Chelmsford School of Science and Arts War Memorial

I had the honour of unveiling the beautifully restored Chelmsford School of Science and Arts war memorial at Anglia Ruskin University yesterday.

This plaque was designed and produced by staff and students of the Chelmsford School of Science and Art as a memorial to their ten fellows who gave their lives in the First World War.

The plaque was unveiled on 10th December 1923 and it was originally mounted in the entrance to the School in the Frederick Chancellor Building on Victoria Road South. In 2008 it was removed and following restoration by Richard Rogers Conservation it was installed and re-dedicated here on the 4th November 2014.

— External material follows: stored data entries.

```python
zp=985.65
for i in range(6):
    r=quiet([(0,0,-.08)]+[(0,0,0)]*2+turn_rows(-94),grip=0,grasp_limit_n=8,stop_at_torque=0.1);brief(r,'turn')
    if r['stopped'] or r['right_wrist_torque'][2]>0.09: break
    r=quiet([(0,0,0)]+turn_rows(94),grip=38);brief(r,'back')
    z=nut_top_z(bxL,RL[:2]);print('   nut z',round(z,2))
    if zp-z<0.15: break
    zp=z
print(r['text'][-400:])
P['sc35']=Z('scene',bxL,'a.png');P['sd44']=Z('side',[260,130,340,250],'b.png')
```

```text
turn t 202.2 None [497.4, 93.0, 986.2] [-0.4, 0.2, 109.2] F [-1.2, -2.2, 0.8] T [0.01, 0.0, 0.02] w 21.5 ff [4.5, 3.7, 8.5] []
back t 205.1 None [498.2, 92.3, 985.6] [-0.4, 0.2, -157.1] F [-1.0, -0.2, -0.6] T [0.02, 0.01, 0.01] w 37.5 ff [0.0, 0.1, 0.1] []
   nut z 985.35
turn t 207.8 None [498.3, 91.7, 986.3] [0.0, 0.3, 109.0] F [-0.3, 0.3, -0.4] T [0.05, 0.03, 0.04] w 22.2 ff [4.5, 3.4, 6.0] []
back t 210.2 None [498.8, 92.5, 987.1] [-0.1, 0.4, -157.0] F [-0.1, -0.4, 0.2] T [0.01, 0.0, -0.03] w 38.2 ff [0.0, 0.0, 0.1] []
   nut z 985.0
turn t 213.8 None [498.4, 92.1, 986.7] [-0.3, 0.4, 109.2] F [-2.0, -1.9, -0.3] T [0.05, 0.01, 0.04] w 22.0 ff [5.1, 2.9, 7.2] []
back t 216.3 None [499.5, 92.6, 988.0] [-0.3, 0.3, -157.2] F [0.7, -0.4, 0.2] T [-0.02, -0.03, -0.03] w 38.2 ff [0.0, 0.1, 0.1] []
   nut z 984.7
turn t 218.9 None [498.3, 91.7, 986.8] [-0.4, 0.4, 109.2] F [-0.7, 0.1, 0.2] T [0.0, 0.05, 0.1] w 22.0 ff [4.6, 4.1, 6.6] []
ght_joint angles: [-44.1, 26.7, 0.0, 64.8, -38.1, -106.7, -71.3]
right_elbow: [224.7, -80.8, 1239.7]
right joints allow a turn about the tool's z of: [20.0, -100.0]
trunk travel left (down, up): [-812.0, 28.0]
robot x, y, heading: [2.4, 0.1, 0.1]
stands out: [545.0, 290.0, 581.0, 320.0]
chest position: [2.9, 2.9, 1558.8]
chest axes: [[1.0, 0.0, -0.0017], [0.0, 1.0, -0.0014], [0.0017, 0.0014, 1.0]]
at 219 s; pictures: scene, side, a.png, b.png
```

It was designed by Frank Isom and executed by his fellow students, under the direction of the School principal, Charles Henry Baskett RE. The centre panel is of copper and is flanked by silver strips. The County and Borough arms are mounted below the enamel of St George and the Dragon on the White Cliffs of Dover. Clockwise from the top right the regimental badges are interpretations of those of the Royal Fusiliers, Royal Field Artillery, London Irish, Royal Regiment of Artillery, Royal Flying Corps, Border Regiment, Civil Service Rifles, and the Suffolk Regiment.

The Chelmsford School of Science and Art was a precursor of Anglia Ruskin University. The Art School was heavily influenced by the Arts & Crafts Movement and it produced many successful artists. Newell was a National Competition prize-winning art student and assistant teacher and he left a number of etchings and engravings.

The architecture course drew on both the Art School and the Science Department and Horsnell was a nationally regarded architect, exhibiting at the Royal Academy. Turnell and Mann were student architects and the three of them dominated the annual pre-war prize giving ceremonies. 

The Science Department offered courses in mechanical and electrical engineering for the apprentices of the large industrial concerns in the town, such as Hoffmann’s Manufacturing Company, Marconi Wireless Telegraph Company, Crompton’s Arc Works, and Clarkson’s National Steam Car Company. Bainbridge, Brown, Hodgson and F. Thompson were all engineering students.

C. Thompson, the son of the proprietor of the Essex Chronicle, briefly attended the School to earn himself a shorthand certificate. Unfortunately no records of Taylor can be found.